Son coût est estimé à plus de 5 milliards de francs, mais la santé de nos concitoyens d'abord, la survie et le renom de l'élevage français ensuite, sont, à mes yeux, à ce prix.
Or, monsieur le ministre, au regard des fameux accords de Blair House , nous resterions dépendants pour 80 % de nos besoins en protéines végétales. C'était hier un problème de balance commerciale, c'est devenu aujourd'hui, et ce le sera plus dans l'avenir, un problème de sécurité alimentaire.
En conséquence, monsieur le ministre, allez-vous profiter de la présidence française pour demander à vos collègues de l'Union européenne de reconsidérer le différentiel de subventions entre céréales et protéagineux et ainsi inciter nos agriculteurs en pleine détresse à produire plus de protéines végétales ? (Applaudissements sur les travées du RPR, des Républicains et Indépendants, de l'Union centriste, ainsi que sur certaines travées du RDSE.)
M. le président. La parole est à M. le ministre.
M. Jean Glavany, ministre de l'agriculture et de la pêche. Monsieur le sénateur, ma réponse comportera deux parties.
La première concerne l'interdiction des farines animales. Il était temps, avez-vous dit.
M. Jean Delaneau. Plus que temps !
M. Jean Glavany, ministre de l'agriculture et de la pêche. J'ai insisté tout à l'heure sur le fait qu'il fallait au contraire prendre son temps compte tenu des problèmes que nous avons. Un responsable de l'opposition - pas dans cet hémicycle, on y est sage par tradition,...
M. Philippe François. Et par nature !
M. Jean Glavany, ministre de l'agriculture et de la pêche. ... mais peut-être dans un autre... - nous a demandé pourquoi nous n'avions pas pris plus tôt la décision d'interdire les farines compte tenu de l'avis des scientifiques. Mais aucun scientifique français n'a émis d'avis dans ce sens ! Seul le bon sens nous a amenés à prendre une telle décision, et j'ai d'autant moins de scrupules à en parler que j'ai été le premier des ministres de l'agriculture en Europe, voilà deux ans, à dire qu'il fallait aller dans cette direction. Cela me paraissait déjà de bon sens. Il faut remettre les choses à leur place !

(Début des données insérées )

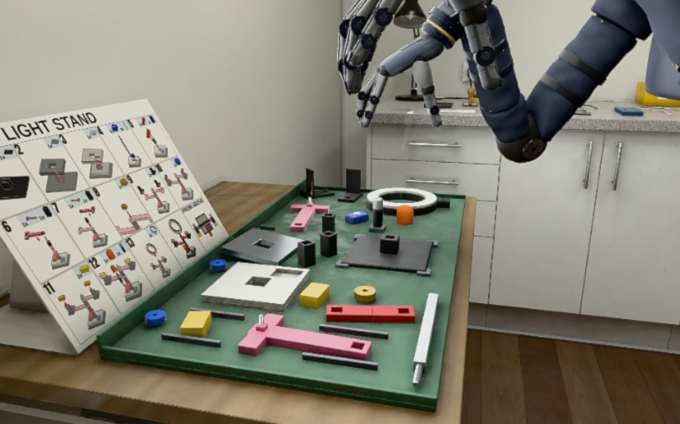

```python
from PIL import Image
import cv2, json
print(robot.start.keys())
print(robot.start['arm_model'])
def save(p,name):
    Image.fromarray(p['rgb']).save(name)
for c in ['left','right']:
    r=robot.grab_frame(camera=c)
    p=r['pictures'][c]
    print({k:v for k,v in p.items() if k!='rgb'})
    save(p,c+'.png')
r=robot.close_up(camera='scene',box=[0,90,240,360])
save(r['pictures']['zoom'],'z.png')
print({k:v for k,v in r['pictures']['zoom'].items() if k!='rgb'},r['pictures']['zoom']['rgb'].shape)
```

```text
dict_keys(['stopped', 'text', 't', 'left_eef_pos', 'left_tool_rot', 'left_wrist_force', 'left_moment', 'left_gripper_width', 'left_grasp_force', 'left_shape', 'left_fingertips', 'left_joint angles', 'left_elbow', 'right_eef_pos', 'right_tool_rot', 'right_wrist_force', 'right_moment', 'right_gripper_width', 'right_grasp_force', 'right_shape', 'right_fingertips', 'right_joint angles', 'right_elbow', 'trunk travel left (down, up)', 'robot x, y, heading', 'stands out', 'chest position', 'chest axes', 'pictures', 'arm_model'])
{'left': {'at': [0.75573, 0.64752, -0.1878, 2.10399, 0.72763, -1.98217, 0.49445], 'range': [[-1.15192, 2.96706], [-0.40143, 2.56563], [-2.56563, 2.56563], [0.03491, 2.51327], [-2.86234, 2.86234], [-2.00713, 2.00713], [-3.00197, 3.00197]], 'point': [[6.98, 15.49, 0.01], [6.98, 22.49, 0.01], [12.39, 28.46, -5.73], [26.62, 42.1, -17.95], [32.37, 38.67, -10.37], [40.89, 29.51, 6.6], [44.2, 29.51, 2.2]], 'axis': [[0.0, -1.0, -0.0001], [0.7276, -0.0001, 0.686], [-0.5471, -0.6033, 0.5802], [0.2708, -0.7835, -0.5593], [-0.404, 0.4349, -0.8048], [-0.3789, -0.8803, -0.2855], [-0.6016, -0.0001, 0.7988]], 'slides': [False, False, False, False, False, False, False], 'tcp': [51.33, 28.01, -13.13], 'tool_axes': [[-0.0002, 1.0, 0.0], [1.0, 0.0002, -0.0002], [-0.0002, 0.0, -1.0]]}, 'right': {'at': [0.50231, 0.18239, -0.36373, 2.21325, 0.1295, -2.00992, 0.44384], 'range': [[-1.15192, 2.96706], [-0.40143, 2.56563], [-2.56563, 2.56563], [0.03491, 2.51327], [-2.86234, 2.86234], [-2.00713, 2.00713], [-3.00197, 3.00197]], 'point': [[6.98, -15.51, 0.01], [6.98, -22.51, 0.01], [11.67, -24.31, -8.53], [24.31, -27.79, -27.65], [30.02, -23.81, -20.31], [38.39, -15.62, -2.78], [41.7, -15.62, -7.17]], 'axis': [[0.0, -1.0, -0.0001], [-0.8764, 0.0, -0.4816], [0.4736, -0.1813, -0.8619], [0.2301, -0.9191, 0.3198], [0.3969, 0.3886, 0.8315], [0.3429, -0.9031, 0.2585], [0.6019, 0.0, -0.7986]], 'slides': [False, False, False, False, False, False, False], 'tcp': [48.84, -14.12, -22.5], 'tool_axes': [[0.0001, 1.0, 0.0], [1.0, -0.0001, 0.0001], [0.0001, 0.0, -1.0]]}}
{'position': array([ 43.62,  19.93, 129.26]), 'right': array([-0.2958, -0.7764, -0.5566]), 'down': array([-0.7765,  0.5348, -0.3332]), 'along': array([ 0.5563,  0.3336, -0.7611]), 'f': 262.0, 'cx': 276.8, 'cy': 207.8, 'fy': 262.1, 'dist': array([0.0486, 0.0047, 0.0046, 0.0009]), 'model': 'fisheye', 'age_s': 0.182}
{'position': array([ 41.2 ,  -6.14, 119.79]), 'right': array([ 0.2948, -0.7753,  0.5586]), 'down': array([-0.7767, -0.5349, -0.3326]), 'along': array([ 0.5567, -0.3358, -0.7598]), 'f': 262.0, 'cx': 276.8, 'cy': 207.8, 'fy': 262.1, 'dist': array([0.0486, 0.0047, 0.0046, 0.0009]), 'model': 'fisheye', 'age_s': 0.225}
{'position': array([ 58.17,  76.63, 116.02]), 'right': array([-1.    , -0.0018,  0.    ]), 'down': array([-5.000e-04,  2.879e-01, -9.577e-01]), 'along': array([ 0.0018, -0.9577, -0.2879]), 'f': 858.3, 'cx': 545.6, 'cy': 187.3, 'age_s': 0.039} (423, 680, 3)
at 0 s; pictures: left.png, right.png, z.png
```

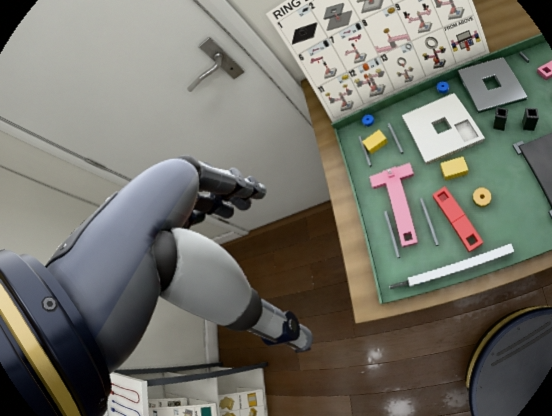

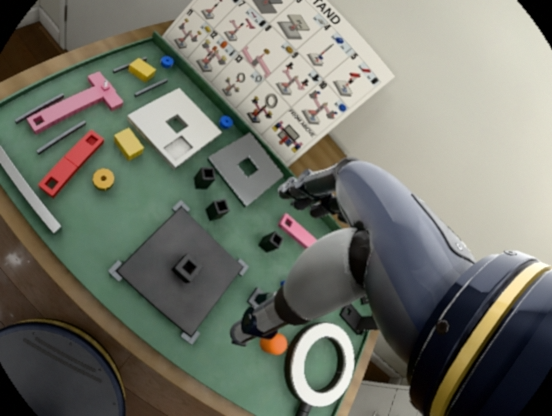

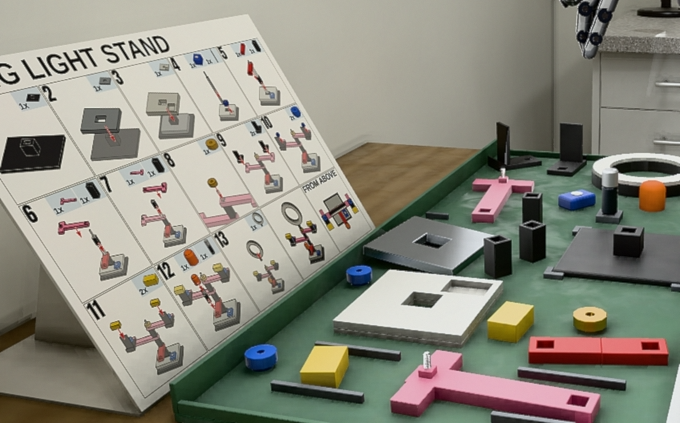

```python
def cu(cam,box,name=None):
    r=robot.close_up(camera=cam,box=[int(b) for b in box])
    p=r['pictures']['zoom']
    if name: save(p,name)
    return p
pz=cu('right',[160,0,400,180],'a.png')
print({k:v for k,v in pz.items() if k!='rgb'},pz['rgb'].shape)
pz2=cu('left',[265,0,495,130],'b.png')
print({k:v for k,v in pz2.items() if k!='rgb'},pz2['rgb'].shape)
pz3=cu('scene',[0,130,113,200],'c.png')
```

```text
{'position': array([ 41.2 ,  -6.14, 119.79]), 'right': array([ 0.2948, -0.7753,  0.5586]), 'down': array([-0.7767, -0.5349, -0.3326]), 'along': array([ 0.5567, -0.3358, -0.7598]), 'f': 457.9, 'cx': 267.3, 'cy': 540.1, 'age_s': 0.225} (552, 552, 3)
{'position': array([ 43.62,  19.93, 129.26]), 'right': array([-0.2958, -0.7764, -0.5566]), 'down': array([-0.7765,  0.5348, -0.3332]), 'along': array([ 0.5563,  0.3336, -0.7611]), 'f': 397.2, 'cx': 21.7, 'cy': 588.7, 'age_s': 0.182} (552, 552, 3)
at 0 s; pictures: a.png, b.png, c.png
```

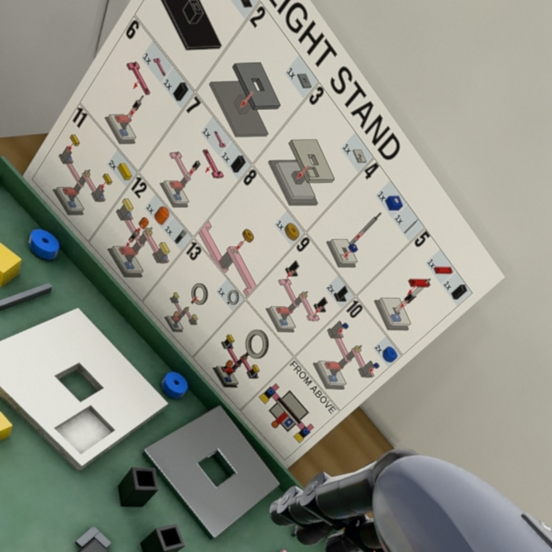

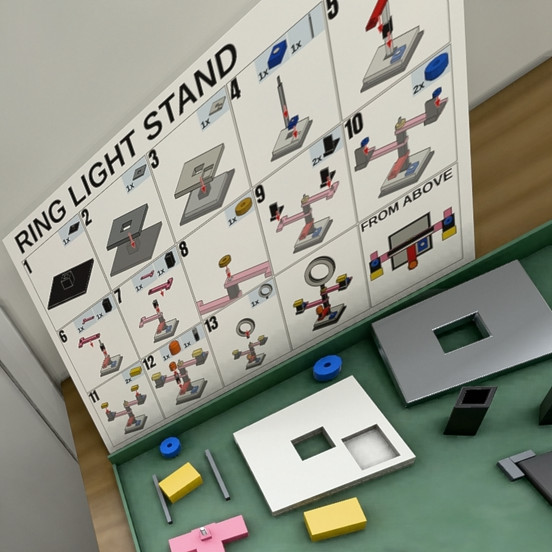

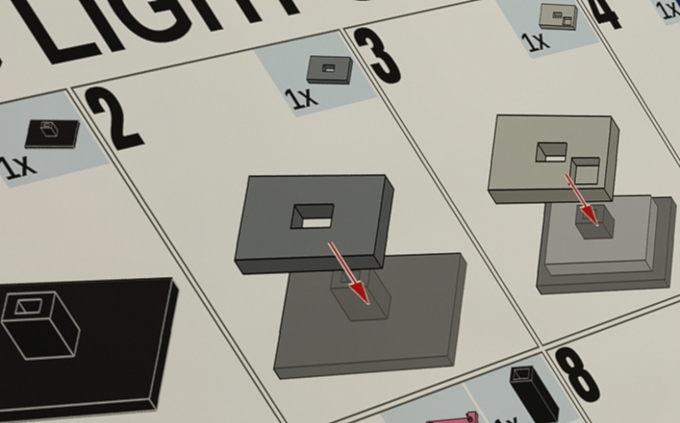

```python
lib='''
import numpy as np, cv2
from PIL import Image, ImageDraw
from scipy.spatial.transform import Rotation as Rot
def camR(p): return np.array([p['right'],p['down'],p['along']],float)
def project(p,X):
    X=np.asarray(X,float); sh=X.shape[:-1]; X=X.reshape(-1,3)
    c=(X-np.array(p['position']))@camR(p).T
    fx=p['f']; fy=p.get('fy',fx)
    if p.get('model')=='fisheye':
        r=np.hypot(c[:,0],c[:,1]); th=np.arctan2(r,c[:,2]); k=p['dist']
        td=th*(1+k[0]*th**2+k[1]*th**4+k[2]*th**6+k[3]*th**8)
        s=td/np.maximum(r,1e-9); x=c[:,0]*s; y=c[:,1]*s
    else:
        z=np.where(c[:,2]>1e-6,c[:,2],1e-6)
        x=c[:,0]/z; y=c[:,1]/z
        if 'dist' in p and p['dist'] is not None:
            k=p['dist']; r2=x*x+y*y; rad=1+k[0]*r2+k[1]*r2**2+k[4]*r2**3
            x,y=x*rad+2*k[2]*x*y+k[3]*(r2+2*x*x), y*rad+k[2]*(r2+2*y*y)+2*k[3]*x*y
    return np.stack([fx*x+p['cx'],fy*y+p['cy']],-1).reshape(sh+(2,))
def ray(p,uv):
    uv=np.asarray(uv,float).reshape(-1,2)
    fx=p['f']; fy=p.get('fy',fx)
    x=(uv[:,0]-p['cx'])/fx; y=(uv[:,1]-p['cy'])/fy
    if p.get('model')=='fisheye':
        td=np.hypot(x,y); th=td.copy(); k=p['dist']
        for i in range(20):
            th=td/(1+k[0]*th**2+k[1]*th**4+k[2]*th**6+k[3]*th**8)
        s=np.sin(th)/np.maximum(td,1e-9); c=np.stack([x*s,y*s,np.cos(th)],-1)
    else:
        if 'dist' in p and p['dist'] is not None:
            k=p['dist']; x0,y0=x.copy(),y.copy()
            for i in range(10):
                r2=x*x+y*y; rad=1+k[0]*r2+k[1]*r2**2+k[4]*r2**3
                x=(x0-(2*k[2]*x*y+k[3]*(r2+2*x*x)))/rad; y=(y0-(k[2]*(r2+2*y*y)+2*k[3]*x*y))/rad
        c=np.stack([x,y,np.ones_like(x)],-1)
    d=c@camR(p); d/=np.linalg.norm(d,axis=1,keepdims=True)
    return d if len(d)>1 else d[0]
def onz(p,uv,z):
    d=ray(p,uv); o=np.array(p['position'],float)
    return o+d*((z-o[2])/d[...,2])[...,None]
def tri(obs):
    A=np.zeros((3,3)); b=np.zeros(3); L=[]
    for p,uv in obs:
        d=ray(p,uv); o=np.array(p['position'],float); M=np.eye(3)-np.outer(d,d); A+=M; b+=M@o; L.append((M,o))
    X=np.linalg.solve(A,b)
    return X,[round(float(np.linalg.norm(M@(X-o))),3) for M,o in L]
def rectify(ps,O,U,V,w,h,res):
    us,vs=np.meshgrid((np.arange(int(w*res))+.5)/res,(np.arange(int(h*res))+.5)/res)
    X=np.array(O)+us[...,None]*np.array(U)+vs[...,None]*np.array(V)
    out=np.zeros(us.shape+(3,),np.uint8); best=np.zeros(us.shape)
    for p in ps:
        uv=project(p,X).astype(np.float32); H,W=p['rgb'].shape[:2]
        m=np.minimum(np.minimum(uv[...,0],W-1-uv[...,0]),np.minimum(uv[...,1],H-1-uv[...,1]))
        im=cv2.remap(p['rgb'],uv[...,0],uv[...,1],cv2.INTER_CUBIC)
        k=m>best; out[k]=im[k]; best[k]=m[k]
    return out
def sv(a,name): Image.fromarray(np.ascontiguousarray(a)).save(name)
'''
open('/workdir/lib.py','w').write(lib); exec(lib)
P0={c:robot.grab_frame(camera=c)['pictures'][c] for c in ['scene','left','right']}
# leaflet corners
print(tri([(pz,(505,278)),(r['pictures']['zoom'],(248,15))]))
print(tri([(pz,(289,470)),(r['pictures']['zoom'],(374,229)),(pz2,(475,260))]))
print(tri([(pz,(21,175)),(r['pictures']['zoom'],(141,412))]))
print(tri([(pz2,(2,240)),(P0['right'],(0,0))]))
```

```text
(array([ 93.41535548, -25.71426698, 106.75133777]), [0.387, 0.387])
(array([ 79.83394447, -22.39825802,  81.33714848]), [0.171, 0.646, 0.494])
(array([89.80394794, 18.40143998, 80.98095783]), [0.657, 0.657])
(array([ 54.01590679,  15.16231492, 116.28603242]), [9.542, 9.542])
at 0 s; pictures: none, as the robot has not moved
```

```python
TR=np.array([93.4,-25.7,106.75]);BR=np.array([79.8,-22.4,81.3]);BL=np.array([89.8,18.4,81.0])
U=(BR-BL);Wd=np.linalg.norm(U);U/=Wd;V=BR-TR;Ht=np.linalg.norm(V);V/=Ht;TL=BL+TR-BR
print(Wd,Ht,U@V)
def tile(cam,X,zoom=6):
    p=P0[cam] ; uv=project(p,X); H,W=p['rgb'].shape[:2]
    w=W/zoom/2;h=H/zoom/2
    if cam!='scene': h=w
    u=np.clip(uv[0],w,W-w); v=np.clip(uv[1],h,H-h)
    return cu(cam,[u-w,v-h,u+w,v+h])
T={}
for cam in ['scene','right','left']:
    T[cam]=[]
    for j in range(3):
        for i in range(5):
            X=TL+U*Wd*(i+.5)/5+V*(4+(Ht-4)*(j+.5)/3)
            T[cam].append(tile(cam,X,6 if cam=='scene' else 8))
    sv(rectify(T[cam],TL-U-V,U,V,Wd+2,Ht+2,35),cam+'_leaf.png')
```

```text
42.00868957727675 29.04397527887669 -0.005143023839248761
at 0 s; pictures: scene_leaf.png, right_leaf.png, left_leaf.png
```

La seconde partie de ma réponse concerne le « plan protéines », qui est évidemment nécessaire ! Là encore, j'ai d'autant moins de scrupules à en parler que la France a été le seul pays d'Europe, au moment des accords de Berlin, par ma voix, par celle du Premier ministre, par celle du Président de la République, à critiquer les mesures concernant les oléoprotéagineux et à exiger une clause de rendez-vous en 2002 pour revoir la politique d'aide aux oléoprotéagineux dans le cas où les emblavements diminueraient, et ce n'était pas être grand clerc que de deviner qu'ils allaient effectivement diminuer.
Il faut donc revenir sur les dispositions des accords de Berlin le plus vite possible, sans attendre 2002. Nous pourrons aussi remettre en cause les accords de Blair House , qui, reconnaissons-le, résultaient d'un compromis entre les exigences américaines et les exigences européennes, puisque l'Europe avait demandé l'autorisation de « surprimer » les oléoprotéagineux contre cette autolimitation des surfaces. Comme nous nous sommes engagés, à Berlin, à limiter ou à éliminer les surprimes, nous allons nous libérer automatiquement de l'accord de Blair House sans attendre sa remise en cause et sans attendre une éventuelle renégociation de la PAC. Je vais m'y employer dès lundi et mardi prochains à Bruxelles.
En France, nous avons les moyens d'élaborer un « plan protéines » afin de relancer la production de soja, notamment de soja de pays sans OGM, pour répondre à une autre aspiration des consommateurs de notre pays. Vous pouvez en être sûr, le Gouvernement prévoira des mesures dans ce sens dans le plan qu'il prépare. (Applaudissements sur les travées socialistes, sur celles du groupe communiste républicain et citoyen ainsi que sur certaines travées du RDSE.)